9.0 DELIVERY AND ERECTION
Delivery is made by truck to a location nearest the site accessible by roads. The manufacturer shall notify the client in advance of the expected time of arrival at the site. Bridges are usually shipped to the site in component parts or partially assembled depending on site requirements. The spans can then be completely assembled using standard hand tools. Upon request, bridges can also be shipped fully assembled to the site. Unloading, splicing (if required) and placement of the bridge will be the responsibility of the client.
9.1 Bridge Assembly
For bridges shipped in component parts or partially assembled, the manufacturer shall provide assembly drawings and a recommended assembly procedure for building the bridge. Temporary supports or rigging equipment, if needed, is the responsibility of the client. For bridges shipped assembled, the manufacturer shall advise the client of the actual lifting weights, attachment points and all necessary information to install the bridge.
9.2 Site Issues and Foundation Design
The engineering design and construction of the bridge abutments, piers and/or footing shall be by the client. The manufacturer will provide the necessary information pertaining to the bridge support reactions. The client shall install the anchor bolts in accordance with the manufacturer’s anchor bolt spacing dimensions.

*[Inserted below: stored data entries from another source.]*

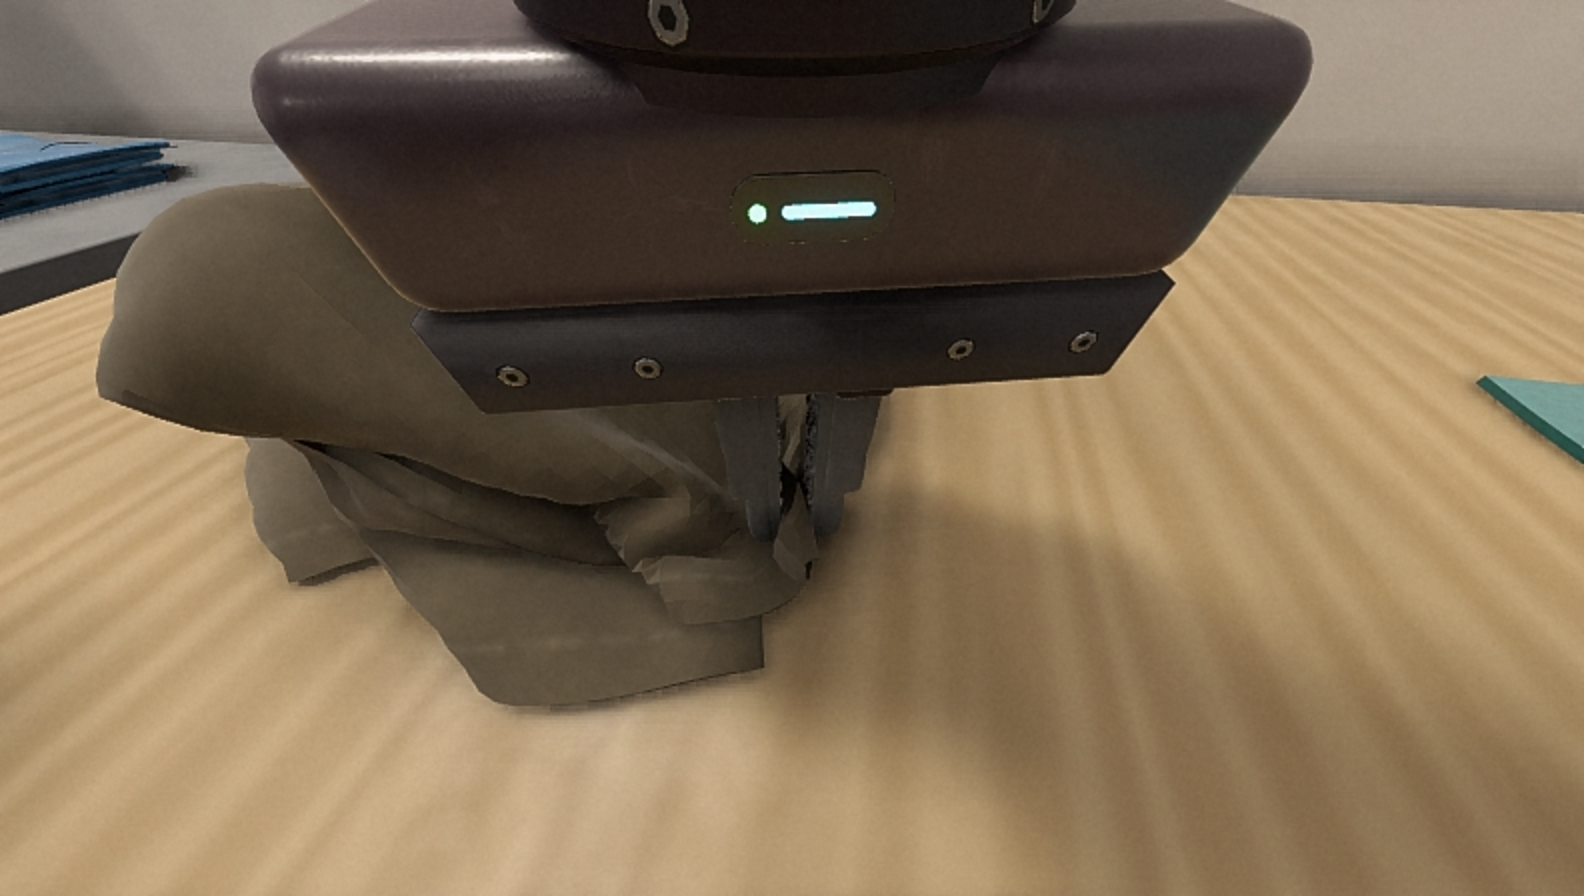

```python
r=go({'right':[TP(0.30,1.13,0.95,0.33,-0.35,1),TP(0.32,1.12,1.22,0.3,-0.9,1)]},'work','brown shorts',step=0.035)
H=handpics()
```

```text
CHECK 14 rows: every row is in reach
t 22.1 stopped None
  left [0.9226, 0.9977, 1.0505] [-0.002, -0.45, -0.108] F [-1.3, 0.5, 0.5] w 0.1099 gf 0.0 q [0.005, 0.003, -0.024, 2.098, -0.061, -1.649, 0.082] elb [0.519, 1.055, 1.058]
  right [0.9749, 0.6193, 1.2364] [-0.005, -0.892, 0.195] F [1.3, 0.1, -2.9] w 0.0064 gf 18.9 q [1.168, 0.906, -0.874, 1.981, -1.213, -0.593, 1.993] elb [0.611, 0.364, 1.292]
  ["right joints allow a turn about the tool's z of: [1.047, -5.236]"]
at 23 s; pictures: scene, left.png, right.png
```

The manufacturer shall warrant the structural integrity of all FRP materials, design and workmanship for 15 years. This warranty shall not cover defects in the bridge caused by foundation failures, abuse, misuse, overloading, accident, faulty construction or alteration, or other cause not the result of defective materials or workmanship. This warranty shall be limited to the repair or replacement of structural defects and shall not include liability for consequential or incidental damages.